Откройте глаза, Марейд. Пожалуйста.

Она вгляделась в него, в карандаш, метавшийся по бумаге, — глаза перебегают туда-сюда, язык то и дело облизывает губы, увлажняет, будто готовит к поцелую, готов вкусить, как вот тот, другой, художник некогда вкушал свою спящую, как будто ему, этому англичанину, нужно меня вкусить, чтобы правильно нарисовать, познать меня, как тот познал ее, хотя мне он ни к чему, ни к чему мне его вкус, нужно мне одно: чтобы он увез меня отсюда, поселил в другом месте, молодую вдову из островных, чтобы я висела на стене в неведомом доме, в чужом краю, где я останусь навеки, хотя буду и дальше ставить чайник на огонь, тарелки на стол, весь день в суете, вдыхаю частички мертвого мужа, живу теми его крупицами, которые не забрало море. Как вот и она, та бедная мать, в доме, где раньше жила ее дочь, глотает воздух в надежде вобрать частицу ее, остаток ее, хоть что-то, что оставила ей бомба, бомба, разорвавшая ее дочь на крохотные кусочки. Они что, не видели их там, на автобусной остановке? Не видели, что там стоят старуха с дочерью, брат и сестра мужчины, которого они взяли в заложники? Но они все-таки взорвали бомбу. Дернули за проволоку.

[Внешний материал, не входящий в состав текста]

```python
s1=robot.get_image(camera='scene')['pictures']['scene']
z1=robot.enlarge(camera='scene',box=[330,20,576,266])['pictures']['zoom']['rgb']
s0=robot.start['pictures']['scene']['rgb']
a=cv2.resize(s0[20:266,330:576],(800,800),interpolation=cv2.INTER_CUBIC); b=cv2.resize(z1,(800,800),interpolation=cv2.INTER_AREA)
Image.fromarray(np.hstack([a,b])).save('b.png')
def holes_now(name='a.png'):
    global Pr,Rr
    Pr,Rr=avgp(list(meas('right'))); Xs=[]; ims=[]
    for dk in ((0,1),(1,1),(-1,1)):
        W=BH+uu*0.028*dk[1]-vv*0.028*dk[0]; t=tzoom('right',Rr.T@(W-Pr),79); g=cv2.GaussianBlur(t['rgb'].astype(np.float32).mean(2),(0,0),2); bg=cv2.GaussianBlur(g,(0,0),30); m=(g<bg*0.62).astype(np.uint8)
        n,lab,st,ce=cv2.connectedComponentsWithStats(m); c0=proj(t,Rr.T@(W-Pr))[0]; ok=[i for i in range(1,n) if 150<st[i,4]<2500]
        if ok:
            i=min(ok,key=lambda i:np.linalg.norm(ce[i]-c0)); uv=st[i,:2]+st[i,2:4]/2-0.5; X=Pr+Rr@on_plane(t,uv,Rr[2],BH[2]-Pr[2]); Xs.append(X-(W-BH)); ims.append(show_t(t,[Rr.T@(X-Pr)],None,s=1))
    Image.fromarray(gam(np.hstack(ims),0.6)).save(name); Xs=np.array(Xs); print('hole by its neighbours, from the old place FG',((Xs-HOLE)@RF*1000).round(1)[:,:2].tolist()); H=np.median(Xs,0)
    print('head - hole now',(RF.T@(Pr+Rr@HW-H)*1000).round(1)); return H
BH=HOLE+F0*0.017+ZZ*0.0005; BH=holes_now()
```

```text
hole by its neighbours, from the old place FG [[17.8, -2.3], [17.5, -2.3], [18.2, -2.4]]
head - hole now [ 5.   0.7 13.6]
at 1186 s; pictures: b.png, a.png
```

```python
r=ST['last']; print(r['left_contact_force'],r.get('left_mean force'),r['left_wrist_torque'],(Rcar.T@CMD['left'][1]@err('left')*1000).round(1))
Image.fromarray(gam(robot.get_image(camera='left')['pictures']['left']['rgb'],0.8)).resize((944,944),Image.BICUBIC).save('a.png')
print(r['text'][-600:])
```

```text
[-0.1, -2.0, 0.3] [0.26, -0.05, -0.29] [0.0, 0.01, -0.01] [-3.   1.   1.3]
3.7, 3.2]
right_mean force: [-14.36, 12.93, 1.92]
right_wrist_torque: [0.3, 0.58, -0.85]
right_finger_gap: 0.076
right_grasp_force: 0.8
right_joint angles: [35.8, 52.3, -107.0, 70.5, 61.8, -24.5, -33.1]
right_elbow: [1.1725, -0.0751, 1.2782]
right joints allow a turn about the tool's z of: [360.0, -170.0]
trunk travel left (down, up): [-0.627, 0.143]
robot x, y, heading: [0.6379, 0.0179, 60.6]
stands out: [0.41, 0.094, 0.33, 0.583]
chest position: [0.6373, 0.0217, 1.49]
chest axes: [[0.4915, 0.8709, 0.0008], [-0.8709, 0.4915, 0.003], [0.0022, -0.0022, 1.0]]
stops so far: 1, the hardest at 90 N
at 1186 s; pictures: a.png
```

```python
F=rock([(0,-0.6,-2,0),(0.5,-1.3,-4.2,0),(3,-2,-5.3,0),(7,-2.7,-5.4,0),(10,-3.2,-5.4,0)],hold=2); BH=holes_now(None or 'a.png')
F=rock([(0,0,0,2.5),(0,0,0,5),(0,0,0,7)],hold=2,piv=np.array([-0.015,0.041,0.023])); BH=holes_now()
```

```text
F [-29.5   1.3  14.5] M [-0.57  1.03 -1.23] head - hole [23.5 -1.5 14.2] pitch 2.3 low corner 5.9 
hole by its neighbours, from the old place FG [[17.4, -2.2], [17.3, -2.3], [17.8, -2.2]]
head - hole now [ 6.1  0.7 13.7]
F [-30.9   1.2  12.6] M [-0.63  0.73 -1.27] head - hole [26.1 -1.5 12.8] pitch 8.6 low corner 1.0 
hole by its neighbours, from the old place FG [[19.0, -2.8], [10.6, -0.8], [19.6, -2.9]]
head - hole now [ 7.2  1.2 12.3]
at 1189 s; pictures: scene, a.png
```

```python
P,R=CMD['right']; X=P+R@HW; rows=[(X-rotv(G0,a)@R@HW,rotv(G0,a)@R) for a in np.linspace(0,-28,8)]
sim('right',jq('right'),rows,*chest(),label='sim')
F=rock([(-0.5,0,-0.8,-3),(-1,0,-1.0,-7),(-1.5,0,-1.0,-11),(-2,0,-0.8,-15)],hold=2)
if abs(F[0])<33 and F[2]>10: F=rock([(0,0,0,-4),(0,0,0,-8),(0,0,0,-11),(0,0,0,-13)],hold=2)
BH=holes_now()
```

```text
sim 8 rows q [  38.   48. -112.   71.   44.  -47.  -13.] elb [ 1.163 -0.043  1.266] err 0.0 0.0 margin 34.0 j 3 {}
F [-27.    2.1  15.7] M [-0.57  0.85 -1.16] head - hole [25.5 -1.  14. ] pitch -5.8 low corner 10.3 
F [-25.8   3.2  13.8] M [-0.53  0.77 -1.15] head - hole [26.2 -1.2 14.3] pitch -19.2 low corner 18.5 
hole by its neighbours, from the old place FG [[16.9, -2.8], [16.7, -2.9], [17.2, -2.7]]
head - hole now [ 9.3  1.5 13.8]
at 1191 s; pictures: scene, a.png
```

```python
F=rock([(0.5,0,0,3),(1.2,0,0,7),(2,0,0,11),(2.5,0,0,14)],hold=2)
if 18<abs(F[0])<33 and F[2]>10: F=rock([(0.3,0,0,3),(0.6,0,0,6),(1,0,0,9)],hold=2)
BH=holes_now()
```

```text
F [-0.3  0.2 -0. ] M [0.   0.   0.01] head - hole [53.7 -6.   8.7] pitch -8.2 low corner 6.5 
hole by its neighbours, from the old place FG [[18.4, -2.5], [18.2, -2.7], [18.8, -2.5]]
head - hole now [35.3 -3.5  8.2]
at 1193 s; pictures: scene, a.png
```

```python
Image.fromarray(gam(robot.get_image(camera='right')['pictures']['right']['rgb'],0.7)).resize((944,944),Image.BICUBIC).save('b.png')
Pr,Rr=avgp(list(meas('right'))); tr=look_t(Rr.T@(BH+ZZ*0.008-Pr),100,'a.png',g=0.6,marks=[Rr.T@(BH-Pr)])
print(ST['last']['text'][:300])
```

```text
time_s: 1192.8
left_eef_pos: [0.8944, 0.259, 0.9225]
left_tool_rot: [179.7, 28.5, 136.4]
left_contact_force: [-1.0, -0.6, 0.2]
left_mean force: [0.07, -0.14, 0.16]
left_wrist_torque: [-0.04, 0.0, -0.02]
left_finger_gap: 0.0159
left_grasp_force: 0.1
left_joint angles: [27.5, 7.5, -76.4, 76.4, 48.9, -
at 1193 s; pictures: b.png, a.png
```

И автобусная остановка взлетела на воздух. Кто закладывает бомбы за автобусными остановками? Ты теперь будешь как я, старуха. Когда станешь ездить в город, ходить по улицам, заглядывать в магазины. На тебя будут смотреть глаза. Тебя будут обсуждать рты. На тебя будут показывать пальцы. Старушка-мать девушки с остановки. Это она, помогай ей, боже, храни ее, боже, возлюби ее, боже. А потом ты, старуха, будешь возвращаться домой, как и я, и сидеть у себя дома и втягивать частички дочери, которую у тебя отобрали.

На сегодня хватит, сказал он.

И поднялся.

Можете одеться.

Go maith.

Простите?

Хорошо, сказала она. Очень хорошо.

Чаю? — спросил он.

Она кивнула.

Да, спасибо.

Он зажег газ, поставил чайник.

Молока нет, сказал он.

Она пожала плечами.

Gan bainne, mar sin.

Он повернулся спиной, давая ей одеться. Она ело жила простыню, одеяло, пристроила сверху подушку. Вышла наружу. Он следом, подал ей чашку черного чая.

Спасибо, Марейд.

Та failte romhat. Не за что.

Они стояли рядом среди свежести утра: солнце поблескивало на воде, волны набегали на скалы, парили чайки, шумливые даже в этот ранний час, на небе еще не истаял розовый свет.

Придете еще?

Откуда-то выпрыгнул кролик, сбил со стеблей травы капли росы, они заискрились в солнечном свете.

Да.

Завтра?

Да.

Она вернула ему чашку, завязала волосы и ушла, зашагала назад к деревне, к матери.


Ты где была?

Гуляла.

Хорошо тебе.

Легче стало.

Мы с завтраком запаздываем. Джей-Пи уже тут бродит.

Подождет.

У тебя вид усталый. Ты вообще спала?

Все нормально.

Яйца собрала?

Нет.

Иди собери.

Когда она вернулась с корзинкой яиц, Массон уже сидел за столом. Он подмигнул ей.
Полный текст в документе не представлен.